Но и те и другие ценители почти обходят молчанием самую «комедию», действие, и многие даже отказывают ей в условном сценическом движении.

Несмотря на то, всякий раз, однако, когда меняется персонал в ролях, и те и другие судьи идут в театр, и снова поднимаются оживленные толки об исполнении той или другой роли и о самых ролях, как будто в новой пьесе.

Все эти разнообразные впечатления и на них основанная своя точка зрения у всех и у каждого служат лучшим определением пьесы, то есть что комедия «Горе от ума» есть и картина нравов, и галерея живых типов, и вечно острая, жгучая сатира, и вместе с тем и комедия, и скажем сами за себя – больше всего комедия – какая едва ли найдется в других литературах, если принять совокупность всех прочих высказанных условий. Как картина, она, без сомнения, громадна. Полотно ее захватывает длинный период русской жизни – от Екатерины до императора Николая. В группе двадцати лиц отразилась, как луч света в капле воды, вся прежняя Москва, ее рисунок, тогдашний ее дух, исторический момент и нравы. И это с такою художественною, объективною законченностью и определенностью, какая далась у нас только Пушкину и Гоголю.

В картине, где нет ни одного бледного пятна, ни одного постороннего, лишнего штриха и звука, – зритель и читатель чувствуют себя и теперь, в нашу эпоху, среди живых людей. И общее и детали, все это не сочинено, а так целиком взято из московских гостиных и перенесено в книгу и на сцену, со всей теплотой и со всем «особым отпечатком» Москвы, – от Фамусова до мелких штрихов, до князя Тугоуховского и до лакея Петрушки, без которых картина была бы неполна.

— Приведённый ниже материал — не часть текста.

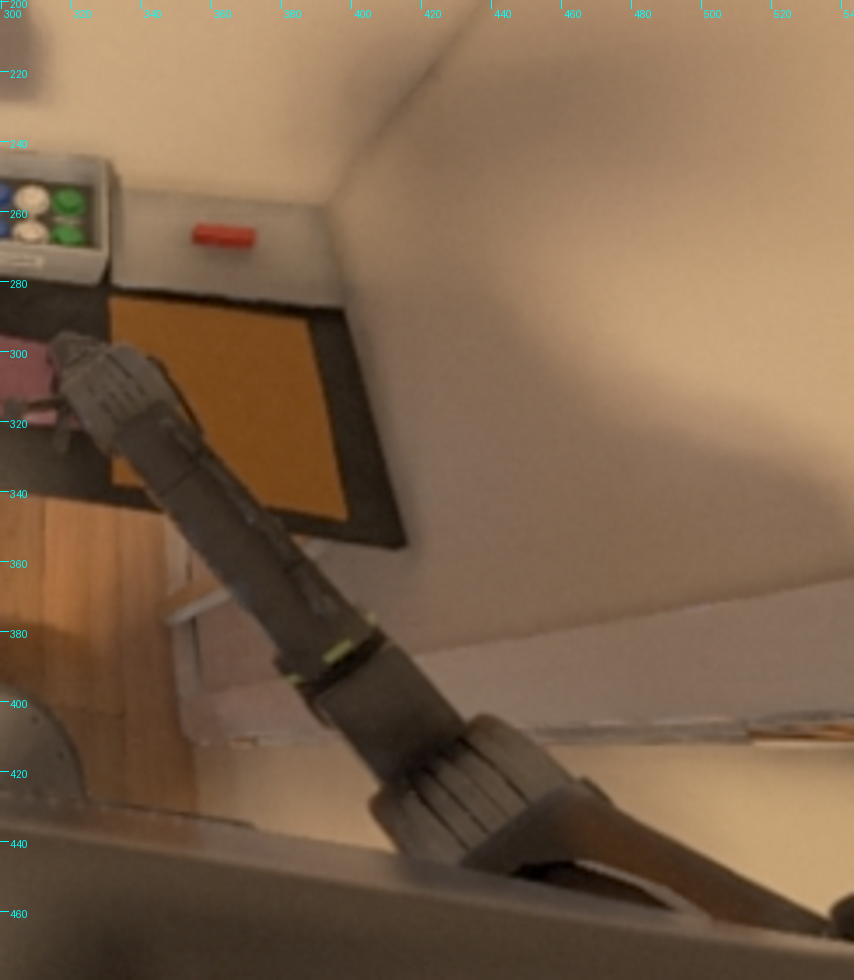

Однако для нас она еще не вполне законченная историческая картина: мы не отодвинулись от эпохи на достаточное расстояние, чтоб между ею и нашим временем легла непроходимая бездна. Колорит не сгладился совсем; век не отделился от нашего, как отрезанный ломоть: мы кое-что оттуда унаследовали, хотя Фамусовы, Молчалины, Загорецкие и прочие видоизменились так, что не влезут уже в кожу грибоедовских типов. Резкие черты отжили, конечно: никакой Фамусов не станет теперь приглашать в шуты и ставить в пример Максима Петровича, по крайней мере так положительно и явно. Молчалин, даже перед горничной, втихомолку, не сознается теперь в тех заповедях, которые завещал ему отец; такой Скалозуб, такой Загорецкий невозможны даже в далеком захолустье. Но пока будет существовать стремление к почестям помимо заслуги, пока будут водиться мастера и охотники угодничать и «награжден!я брать и весело пожить», пока сплетни, безделье, пустота будут господствовать не как пороки, а как стихии общественной жизни, – до тех пор, конечно, будут мелькать и в современном обществе черты Фамусовых, Молчалиных и других, нужды нет, что с самой Москвы стерся тот «особый отпечаток», которым гордился Фамусов. <…>

1

Здесь и далее знаком <…> обозначены купюры составителя.